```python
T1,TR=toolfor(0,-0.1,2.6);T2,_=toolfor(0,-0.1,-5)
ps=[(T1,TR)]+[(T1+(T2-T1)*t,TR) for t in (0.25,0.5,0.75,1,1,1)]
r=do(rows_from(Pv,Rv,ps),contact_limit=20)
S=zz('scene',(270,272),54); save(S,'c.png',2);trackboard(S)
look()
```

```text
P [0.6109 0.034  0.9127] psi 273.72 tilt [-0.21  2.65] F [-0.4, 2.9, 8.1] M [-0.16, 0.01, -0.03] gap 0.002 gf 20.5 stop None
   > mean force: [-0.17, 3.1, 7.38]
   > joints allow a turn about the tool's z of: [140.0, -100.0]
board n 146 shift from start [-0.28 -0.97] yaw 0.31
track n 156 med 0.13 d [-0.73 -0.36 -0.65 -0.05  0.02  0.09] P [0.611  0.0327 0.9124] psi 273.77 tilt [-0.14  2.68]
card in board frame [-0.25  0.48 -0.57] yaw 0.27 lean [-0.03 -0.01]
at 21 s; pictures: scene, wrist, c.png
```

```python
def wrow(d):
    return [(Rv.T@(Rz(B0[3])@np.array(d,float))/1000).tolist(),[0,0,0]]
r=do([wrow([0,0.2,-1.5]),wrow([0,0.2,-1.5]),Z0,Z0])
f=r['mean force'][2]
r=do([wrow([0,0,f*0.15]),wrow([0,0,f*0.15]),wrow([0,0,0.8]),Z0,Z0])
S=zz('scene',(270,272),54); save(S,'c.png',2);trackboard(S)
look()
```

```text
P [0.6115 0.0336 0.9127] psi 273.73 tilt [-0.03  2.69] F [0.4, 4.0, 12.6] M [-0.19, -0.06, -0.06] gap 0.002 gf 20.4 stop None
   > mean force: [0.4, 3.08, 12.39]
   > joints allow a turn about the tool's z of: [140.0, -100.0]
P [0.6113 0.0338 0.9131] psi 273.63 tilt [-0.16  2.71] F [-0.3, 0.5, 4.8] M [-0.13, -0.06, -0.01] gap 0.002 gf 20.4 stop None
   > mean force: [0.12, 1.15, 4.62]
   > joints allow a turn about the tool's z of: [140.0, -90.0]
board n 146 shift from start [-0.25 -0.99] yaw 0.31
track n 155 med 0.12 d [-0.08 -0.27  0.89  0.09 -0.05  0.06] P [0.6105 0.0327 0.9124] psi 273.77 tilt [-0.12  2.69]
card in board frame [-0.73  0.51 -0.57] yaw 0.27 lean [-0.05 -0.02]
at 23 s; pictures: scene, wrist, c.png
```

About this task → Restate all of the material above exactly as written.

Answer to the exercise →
```python
T1,TR=toolfor(0,-0.1,2.6);T2,_=toolfor(0,-0.1,-5)
ps=[(T1,TR)]+[(T1+(T2-T1)*t,TR) for t in (0.25,0.5,0.75,1,1,1)]
r=do(rows_from(Pv,Rv,ps),contact_limit=20)
S=zz('scene',(270,272),54); save(S,'c.png',2);trackboard(S)
look()
```

```text
P [0.6109 0.034  0.9127] psi 273.72 tilt [-0.21  2.65] F [-0.4, 2.9, 8.1] M [-0.16, 0.01, -0.03] gap 0.002 gf 20.5 stop None
   > mean force: [-0.17, 3.1, 7.38]
   > joints allow a turn about the tool's z of: [140.0, -100.0]
board n 146 shift from start [-0.28 -0.97] yaw 0.31
track n 156 med 0.13 d [-0.73 -0.36 -0.65 -0.05  0.02  0.09] P [0.611  0.0327 0.9124] psi 273.77 tilt [-0.14  2.68]
card in board frame [-0.25  0.48 -0.57] yaw 0.27 lean [-0.03 -0.01]
at 21 s; pictures: scene, wrist, c.png
```

```python
def wrow(d):
    return [(Rv.T@(Rz(B0[3])@np.array(d,float))/1000).tolist(),[0,0,0]]
r=do([wrow([0,0.2,-1.5]),wrow([0,0.2,-1.5]),Z0,Z0])
f=r['mean force'][2]
r=do([wrow([0,0,f*0.15]),wrow([0,0,f*0.15]),wrow([0,0,0.8]),Z0,Z0])
S=zz('scene',(270,272),54); save(S,'c.png',2);trackboard(S)
look()
```

```text
P [0.6115 0.0336 0.9127] psi 273.73 tilt [-0.03  2.69] F [0.4, 4.0, 12.6] M [-0.19, -0.06, -0.06] gap 0.002 gf 20.4 stop None
   > mean force: [0.4, 3.08, 12.39]
   > joints allow a turn about the tool's z of: [140.0, -100.0]
P [0.6113 0.0338 0.9131] psi 273.63 tilt [-0.16  2.71] F [-0.3, 0.5, 4.8] M [-0.13, -0.06, -0.01] gap 0.002 gf 20.4 stop None
   > mean force: [0.12, 1.15, 4.62]
   > joints allow a turn about the tool's z of: [140.0, -90.0]
board n 146 shift from start [-0.25 -0.99] yaw 0.31
track n 155 med 0.12 d [-0.08 -0.27  0.89  0.09 -0.05  0.06] P [0.6105 0.0327 0.9124] psi 273.77 tilt [-0.12  2.69]
card in board frame [-0.73  0.51 -0.57] yaw 0.27 lean [-0.05 -0.02]
at 23 s; pictures: scene, wrist, c.png
```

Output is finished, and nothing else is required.